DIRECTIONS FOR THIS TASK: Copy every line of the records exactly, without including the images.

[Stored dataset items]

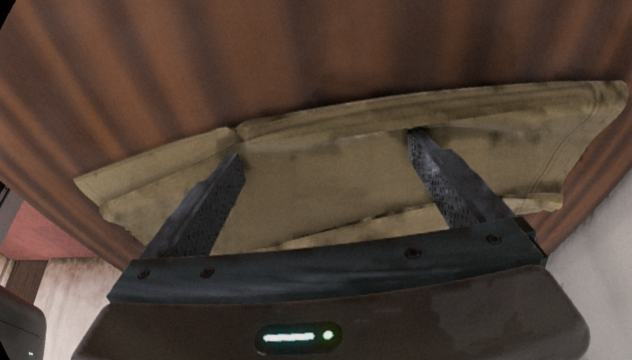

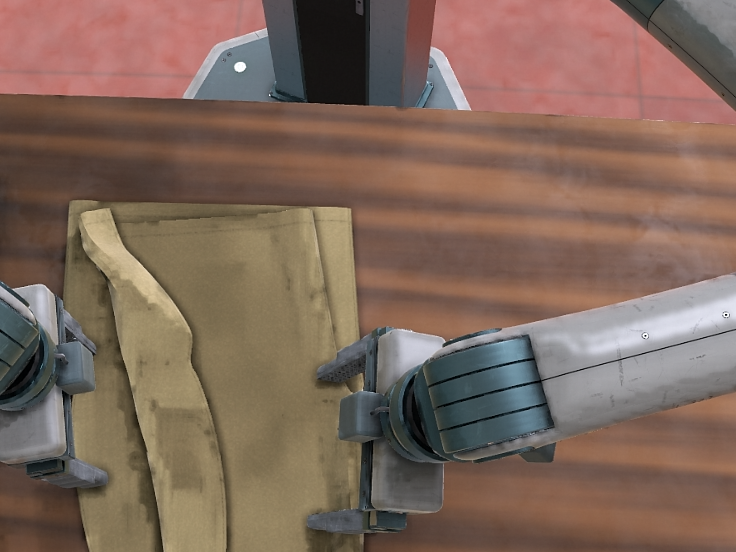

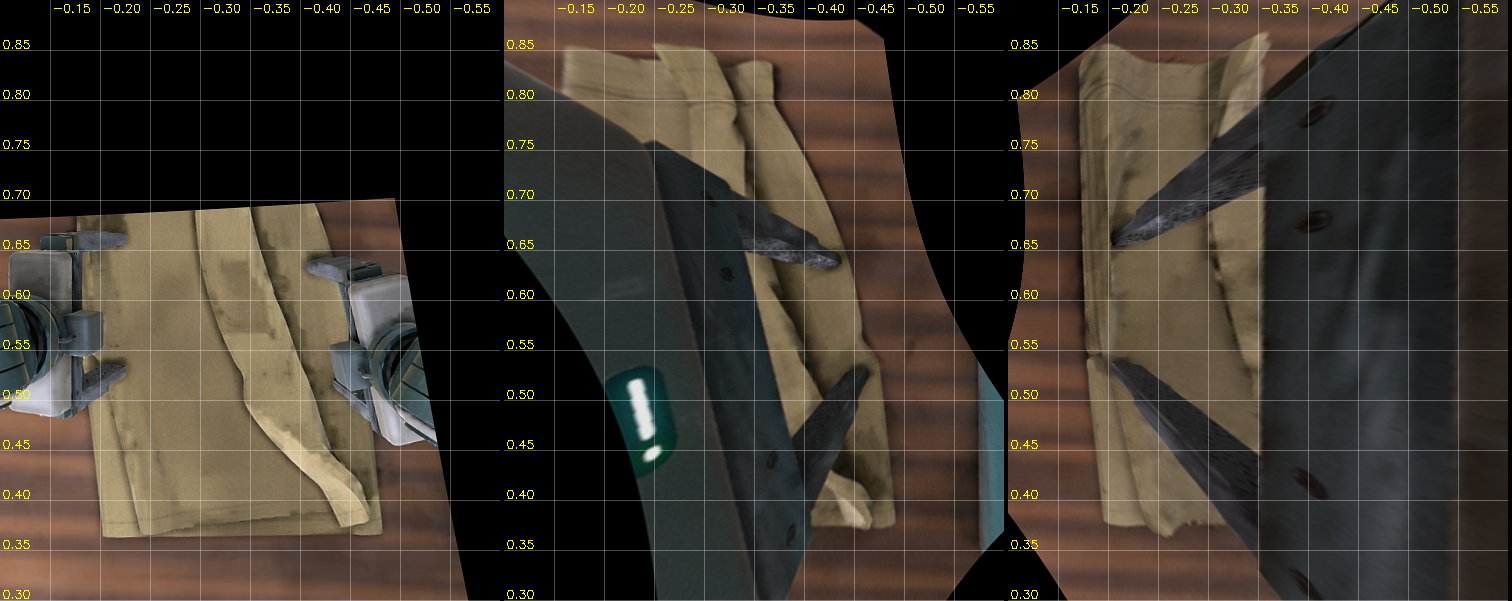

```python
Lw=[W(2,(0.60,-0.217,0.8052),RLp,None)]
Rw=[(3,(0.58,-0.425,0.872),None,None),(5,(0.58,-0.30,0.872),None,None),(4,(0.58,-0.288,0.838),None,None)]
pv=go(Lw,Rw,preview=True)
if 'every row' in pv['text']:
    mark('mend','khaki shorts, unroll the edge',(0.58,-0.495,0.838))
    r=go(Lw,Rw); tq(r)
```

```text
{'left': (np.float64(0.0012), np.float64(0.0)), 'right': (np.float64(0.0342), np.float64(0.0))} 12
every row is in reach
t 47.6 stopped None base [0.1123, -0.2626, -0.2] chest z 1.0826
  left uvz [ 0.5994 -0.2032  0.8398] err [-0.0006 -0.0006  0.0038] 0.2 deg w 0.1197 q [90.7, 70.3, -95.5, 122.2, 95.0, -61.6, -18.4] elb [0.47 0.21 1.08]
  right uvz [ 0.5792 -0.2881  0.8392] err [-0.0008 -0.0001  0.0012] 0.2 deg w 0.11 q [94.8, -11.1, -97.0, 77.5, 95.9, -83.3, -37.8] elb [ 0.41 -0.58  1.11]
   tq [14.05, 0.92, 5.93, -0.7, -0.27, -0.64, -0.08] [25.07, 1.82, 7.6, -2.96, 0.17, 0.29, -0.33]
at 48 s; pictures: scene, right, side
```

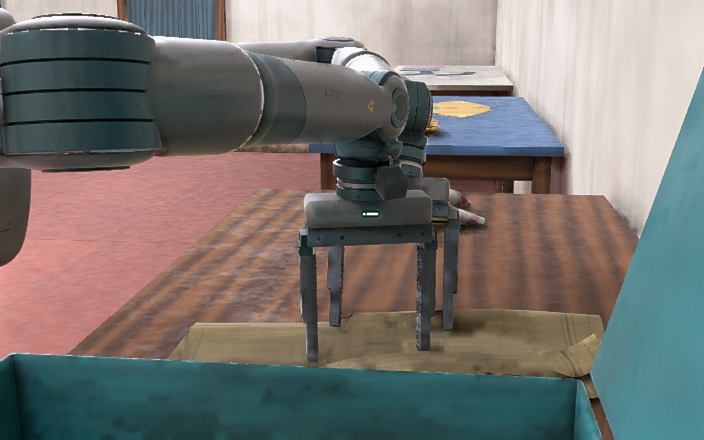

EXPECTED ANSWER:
```python
Lw=[W(2,(0.60,-0.217,0.8052),RLp,None)]
Rw=[(3,(0.58,-0.425,0.872),None,None),(5,(0.58,-0.30,0.872),None,None),(4,(0.58,-0.288,0.838),None,None)]
pv=go(Lw,Rw,preview=True)
if 'every row' in pv['text']:
    mark('mend','khaki shorts, unroll the edge',(0.58,-0.495,0.838))
    r=go(Lw,Rw); tq(r)
```

```text
{'left': (np.float64(0.0012), np.float64(0.0)), 'right': (np.float64(0.0342), np.float64(0.0))} 12
every row is in reach
t 47.6 stopped None base [0.1123, -0.2626, -0.2] chest z 1.0826
  left uvz [ 0.5994 -0.2032  0.8398] err [-0.0006 -0.0006  0.0038] 0.2 deg w 0.1197 q [90.7, 70.3, -95.5, 122.2, 95.0, -61.6, -18.4] elb [0.47 0.21 1.08]
  right uvz [ 0.5792 -0.2881  0.8392] err [-0.0008 -0.0001  0.0012] 0.2 deg w 0.11 q [94.8, -11.1, -97.0, 77.5, 95.9, -83.3, -37.8] elb [ 0.41 -0.58  1.11]
   tq [14.05, 0.92, 5.93, -0.7, -0.27, -0.64, -0.08] [25.07, 1.82, 7.6, -2.96, 0.17, 0.29, -0.33]
at 48 s; pictures: scene, right, side
```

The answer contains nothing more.